Overexpression of the MtrC-MtrD-MtrE Efflux Pump Due to an mtrR Mutation Is Required for Chromosomally Mediated Penicillin Resistance in Neisseria gonorrhoeae
Wendy L. Veal,1,2 Robert A. Nicholas,3 and William M. Shafer1,2*
Department of Microbiology and Immunology, Emory University School of Medicine, Atlanta, Georgia 30322,1
Laboratories of Bacterial Pathogenesis, Medical Research Service, VA Medical Center, Decatur, Georgia 30033,2
Department of Pharmacology, University of North Carolina at Chapel Hill, Chapel Hill, North Carolina 27599-73653
Received 9 May 2002/
Accepted 8 July 2002
The importance of the mtrCDE-encoded efflux pump in conferring chromosomally mediated penicillin resistance on certain strains of Neisseria gonorrhoeae was determined by using genetic derivatives of penicillin-sensitive strain FA19 bearing defined mutations (mtrR, penA, and penB) donated by a clinical isolate (FA6140) expressing high-level resistance to penicillin and antimicrobial hydrophobic agents (HAs). When introduced into strain FA19 by transformation, a single base pair deletion in the mtrR promoter sequence from strain FA6140 was sufficient to provide high-level resistance to HAs (e.g., erythromycin and Triton X-100) but only a twofold increase in resistance to penicillin. When subsequent mutations in penA and porIB were introduced from strain FA6140 into strain WV30 (FA19 mtrR) by transformation, resistance to penicillin increased incrementally up to a MIC of 1.0 µg/ml. Insertional inactivation of the gene (mtrD) encoding the membrane transporter component of the Mtr efflux pump in these transformant strains and in strain FA6140 decreased the MIC of penicillin by 16-fold. Genetic analyses revealed that mtrR mutations, such as the single base pair deletion in its promoter, are needed for phenotypic expression of penicillin and tetracycline resistance afforded by the penB mutation. As penB represents amino acid substitutions within the third loop of the outer membrane PorIB protein that modulate entry of penicillin and tetracycline, the results presented herein suggest that PorIB and the MtrC-MtrD-MtrE efflux pump act synergistically to confer resistance to these antibiotics.
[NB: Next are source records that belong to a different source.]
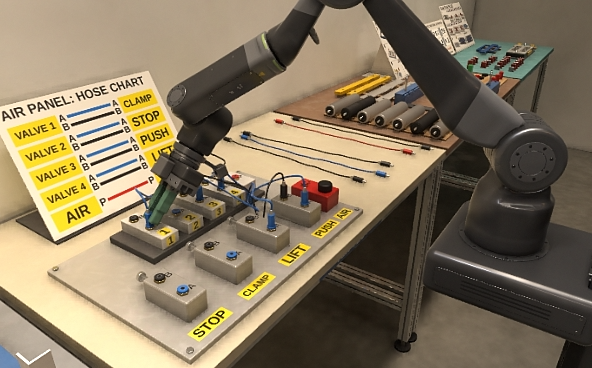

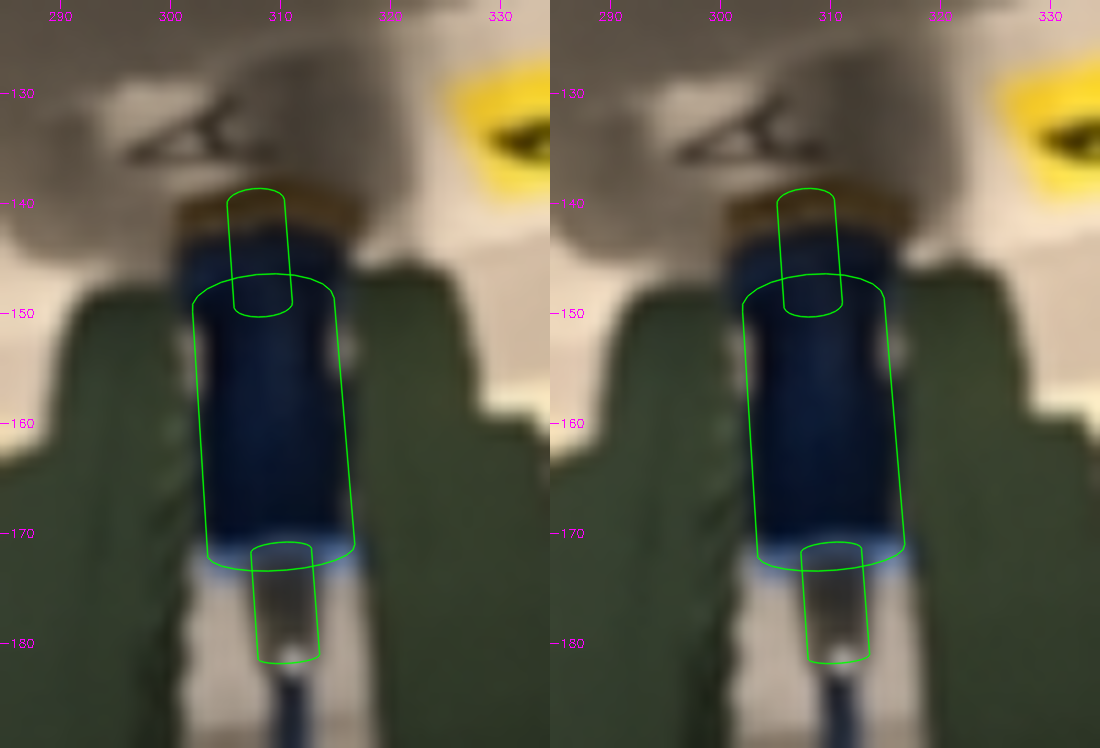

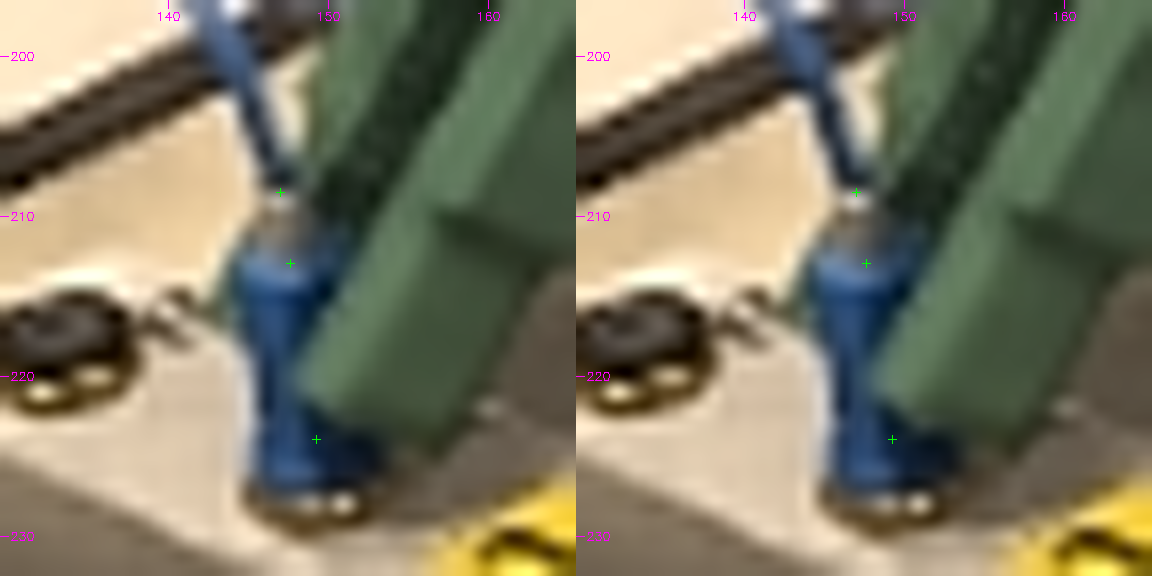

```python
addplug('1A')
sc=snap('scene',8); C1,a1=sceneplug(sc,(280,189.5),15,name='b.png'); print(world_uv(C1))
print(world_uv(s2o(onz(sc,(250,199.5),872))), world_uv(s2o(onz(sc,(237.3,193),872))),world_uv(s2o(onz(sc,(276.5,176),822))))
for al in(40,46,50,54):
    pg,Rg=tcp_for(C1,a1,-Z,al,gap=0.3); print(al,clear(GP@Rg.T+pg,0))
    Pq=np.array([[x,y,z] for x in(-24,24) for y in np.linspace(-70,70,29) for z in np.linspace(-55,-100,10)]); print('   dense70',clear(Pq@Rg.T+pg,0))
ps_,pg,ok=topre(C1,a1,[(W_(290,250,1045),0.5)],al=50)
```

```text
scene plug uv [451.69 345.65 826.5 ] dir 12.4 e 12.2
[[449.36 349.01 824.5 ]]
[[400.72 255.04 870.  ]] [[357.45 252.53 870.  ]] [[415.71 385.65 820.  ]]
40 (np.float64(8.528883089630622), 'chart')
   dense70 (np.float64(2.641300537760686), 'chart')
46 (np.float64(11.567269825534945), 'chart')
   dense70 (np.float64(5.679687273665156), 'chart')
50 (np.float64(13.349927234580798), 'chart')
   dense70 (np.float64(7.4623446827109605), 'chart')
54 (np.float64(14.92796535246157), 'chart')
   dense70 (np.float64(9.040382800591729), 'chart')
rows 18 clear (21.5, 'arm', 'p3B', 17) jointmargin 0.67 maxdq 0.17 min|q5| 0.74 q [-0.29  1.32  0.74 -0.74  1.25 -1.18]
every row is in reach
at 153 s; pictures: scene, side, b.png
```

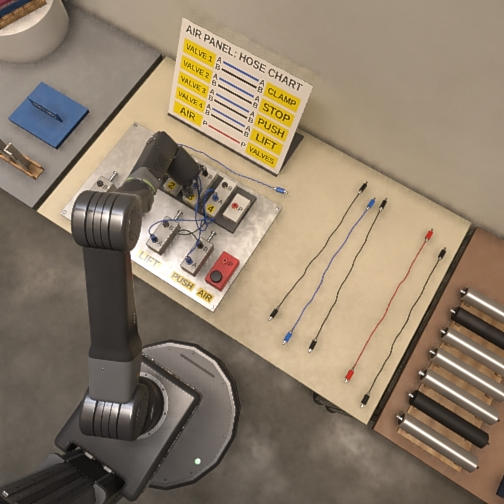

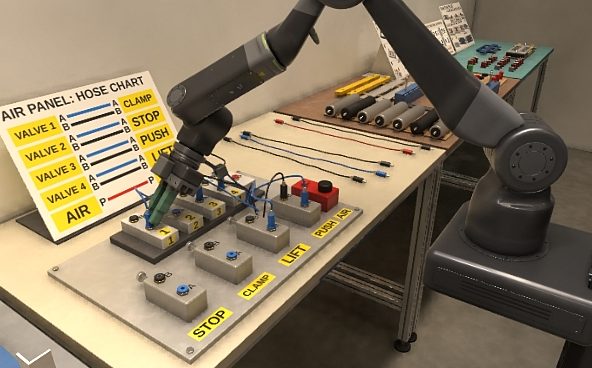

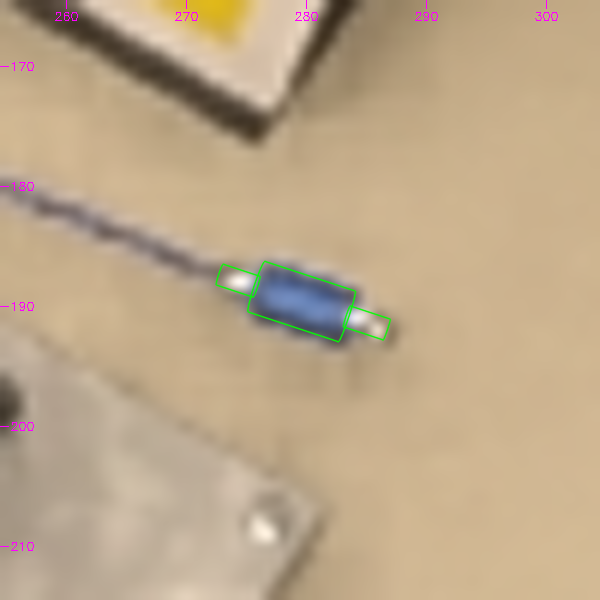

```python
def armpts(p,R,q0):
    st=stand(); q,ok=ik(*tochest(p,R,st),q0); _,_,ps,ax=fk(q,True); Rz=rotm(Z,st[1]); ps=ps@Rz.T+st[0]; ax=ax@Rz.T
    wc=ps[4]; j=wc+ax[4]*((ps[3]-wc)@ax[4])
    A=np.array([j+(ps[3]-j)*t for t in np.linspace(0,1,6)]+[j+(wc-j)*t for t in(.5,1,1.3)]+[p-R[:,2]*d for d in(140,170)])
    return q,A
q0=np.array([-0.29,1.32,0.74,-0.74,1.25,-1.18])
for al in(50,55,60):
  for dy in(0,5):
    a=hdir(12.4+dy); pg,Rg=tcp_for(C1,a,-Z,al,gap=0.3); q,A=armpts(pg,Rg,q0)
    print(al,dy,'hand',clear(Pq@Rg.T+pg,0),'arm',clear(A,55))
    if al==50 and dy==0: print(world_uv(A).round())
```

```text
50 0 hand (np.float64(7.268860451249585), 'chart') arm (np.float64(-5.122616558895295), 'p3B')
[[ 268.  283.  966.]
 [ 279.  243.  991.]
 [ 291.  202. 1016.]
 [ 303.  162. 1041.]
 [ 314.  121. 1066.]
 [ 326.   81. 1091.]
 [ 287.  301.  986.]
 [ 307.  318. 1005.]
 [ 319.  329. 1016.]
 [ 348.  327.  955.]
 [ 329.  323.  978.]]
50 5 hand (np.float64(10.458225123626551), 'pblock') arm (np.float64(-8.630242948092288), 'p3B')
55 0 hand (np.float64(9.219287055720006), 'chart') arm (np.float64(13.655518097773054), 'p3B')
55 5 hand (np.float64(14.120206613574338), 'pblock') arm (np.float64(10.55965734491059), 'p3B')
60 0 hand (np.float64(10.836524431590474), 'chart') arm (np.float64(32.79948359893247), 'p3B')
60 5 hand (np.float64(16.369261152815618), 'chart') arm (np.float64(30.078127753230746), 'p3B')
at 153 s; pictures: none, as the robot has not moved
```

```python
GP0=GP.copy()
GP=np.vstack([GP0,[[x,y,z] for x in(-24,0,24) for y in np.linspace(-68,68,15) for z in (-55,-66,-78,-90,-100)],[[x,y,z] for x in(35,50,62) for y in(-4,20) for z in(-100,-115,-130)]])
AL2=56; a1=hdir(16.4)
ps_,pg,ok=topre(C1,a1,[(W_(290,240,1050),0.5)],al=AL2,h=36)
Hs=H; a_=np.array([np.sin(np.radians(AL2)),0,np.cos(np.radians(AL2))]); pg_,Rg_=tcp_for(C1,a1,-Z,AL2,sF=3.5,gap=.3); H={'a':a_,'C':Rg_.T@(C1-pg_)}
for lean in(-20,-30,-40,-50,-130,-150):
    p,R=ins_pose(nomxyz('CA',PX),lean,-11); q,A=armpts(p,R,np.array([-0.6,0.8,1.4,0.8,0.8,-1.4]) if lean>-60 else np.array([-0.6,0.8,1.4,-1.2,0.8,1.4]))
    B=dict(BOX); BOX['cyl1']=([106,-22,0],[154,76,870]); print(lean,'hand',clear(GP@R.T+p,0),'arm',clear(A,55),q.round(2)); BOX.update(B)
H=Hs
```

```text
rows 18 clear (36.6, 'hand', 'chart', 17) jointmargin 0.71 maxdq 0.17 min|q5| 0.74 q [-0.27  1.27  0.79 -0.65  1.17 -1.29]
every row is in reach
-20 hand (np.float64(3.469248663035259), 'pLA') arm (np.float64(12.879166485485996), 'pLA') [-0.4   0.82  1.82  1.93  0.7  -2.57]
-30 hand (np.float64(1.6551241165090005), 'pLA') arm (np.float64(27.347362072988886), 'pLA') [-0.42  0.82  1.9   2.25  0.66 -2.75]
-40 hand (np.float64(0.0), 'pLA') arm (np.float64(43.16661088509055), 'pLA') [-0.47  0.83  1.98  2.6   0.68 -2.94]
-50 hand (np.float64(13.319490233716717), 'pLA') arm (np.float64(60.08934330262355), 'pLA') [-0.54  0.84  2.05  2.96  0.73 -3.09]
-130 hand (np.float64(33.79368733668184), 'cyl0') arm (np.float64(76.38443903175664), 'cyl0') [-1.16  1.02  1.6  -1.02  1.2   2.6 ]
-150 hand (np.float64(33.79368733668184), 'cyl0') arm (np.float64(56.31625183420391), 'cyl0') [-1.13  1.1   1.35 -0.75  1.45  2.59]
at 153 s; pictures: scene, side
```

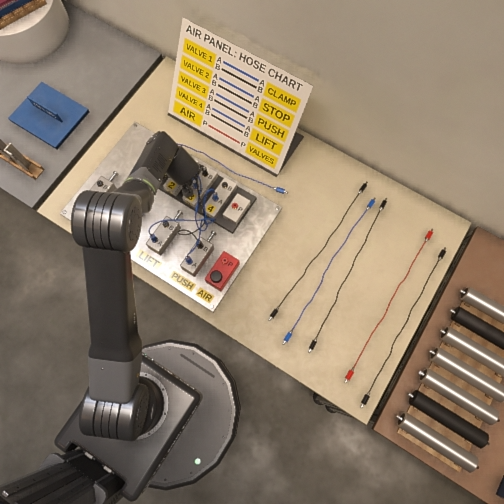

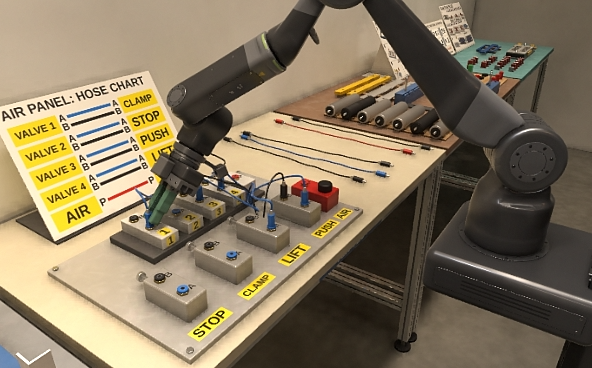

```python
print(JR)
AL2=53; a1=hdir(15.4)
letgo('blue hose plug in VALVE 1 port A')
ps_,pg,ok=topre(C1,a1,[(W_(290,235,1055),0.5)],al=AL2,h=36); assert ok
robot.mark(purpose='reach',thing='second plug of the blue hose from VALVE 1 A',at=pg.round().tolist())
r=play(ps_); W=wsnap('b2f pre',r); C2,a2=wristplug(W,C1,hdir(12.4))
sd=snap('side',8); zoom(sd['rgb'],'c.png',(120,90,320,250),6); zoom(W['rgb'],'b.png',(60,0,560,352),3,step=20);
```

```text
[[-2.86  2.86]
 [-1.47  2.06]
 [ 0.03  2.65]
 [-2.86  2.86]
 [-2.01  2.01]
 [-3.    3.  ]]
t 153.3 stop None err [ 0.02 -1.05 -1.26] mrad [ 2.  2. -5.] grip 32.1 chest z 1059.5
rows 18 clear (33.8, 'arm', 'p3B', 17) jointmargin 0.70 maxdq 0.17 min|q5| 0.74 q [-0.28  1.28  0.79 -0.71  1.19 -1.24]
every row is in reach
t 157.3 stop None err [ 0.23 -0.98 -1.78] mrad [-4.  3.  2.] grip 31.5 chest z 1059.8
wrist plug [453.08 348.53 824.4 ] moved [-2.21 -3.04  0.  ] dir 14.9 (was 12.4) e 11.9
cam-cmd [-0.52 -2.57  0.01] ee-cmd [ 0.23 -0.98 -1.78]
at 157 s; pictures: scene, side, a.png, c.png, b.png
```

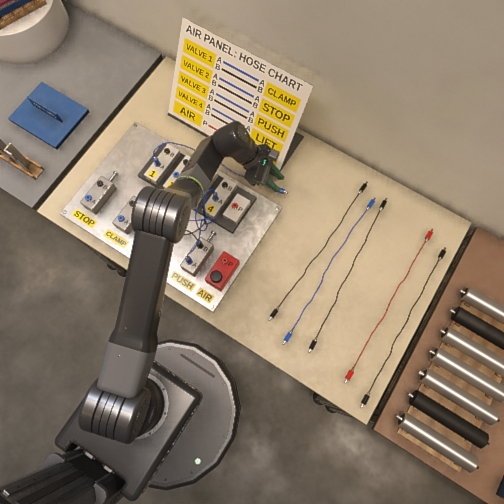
* Corresponding author. Mailing address: Department of Microbiology and Immunology, Emory University School of Medicine, Atlanta, GA 30322. Phone: (404) 728-7688. Fax: (404) 329-2210. E-mail:
wshafer{at}emory.edu.
Journal of Bacteriology, October 2002, p. 5619-5624, Vol. 184, No. 20
0021-9193/02/$04.00+0 DOI: 10.1128/JB.184.20.5619-5624.2002
Copyright © 2002, American Society for Microbiology. All Rights Reserved.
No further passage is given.